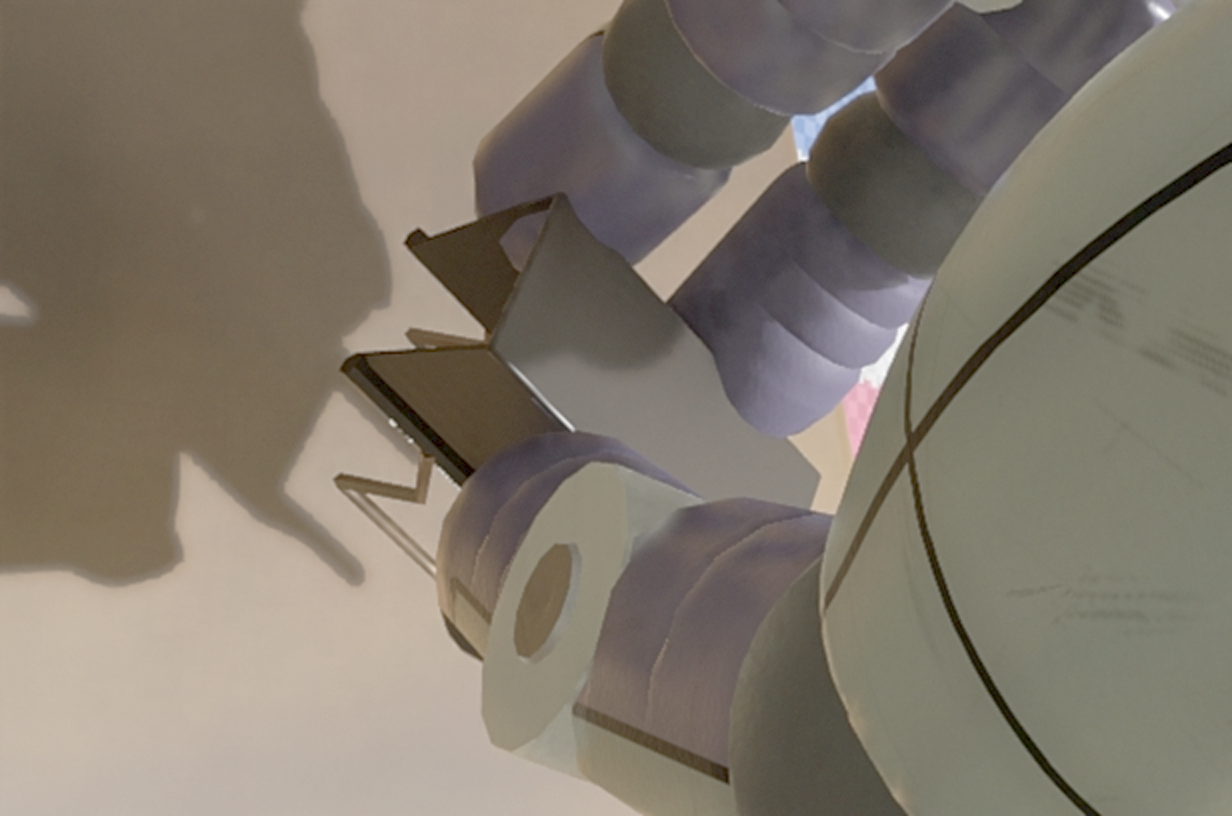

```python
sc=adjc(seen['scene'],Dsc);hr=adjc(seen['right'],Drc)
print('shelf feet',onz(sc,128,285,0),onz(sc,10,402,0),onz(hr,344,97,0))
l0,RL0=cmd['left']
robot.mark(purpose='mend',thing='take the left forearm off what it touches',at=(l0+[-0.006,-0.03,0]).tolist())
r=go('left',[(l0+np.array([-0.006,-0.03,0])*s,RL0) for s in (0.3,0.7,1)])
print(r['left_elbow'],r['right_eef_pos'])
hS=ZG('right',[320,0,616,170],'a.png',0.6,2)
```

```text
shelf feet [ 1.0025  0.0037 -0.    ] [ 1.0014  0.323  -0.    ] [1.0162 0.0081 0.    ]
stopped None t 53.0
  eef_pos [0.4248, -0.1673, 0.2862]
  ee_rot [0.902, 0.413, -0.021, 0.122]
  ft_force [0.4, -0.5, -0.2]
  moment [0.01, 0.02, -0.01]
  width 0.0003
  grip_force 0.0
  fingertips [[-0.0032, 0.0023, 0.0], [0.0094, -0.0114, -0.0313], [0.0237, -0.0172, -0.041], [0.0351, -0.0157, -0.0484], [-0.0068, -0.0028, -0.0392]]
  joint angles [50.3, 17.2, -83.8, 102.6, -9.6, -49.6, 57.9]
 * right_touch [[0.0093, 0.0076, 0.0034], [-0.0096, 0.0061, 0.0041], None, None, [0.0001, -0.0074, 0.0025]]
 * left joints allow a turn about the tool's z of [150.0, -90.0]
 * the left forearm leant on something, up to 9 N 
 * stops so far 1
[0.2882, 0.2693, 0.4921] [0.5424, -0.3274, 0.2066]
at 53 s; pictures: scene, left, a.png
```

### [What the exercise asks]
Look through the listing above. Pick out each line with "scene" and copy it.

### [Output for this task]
sc=adjc(seen['scene'],Dsc);hr=adjc(seen['right'],Drc)
at 53 s; pictures: scene, left, a.png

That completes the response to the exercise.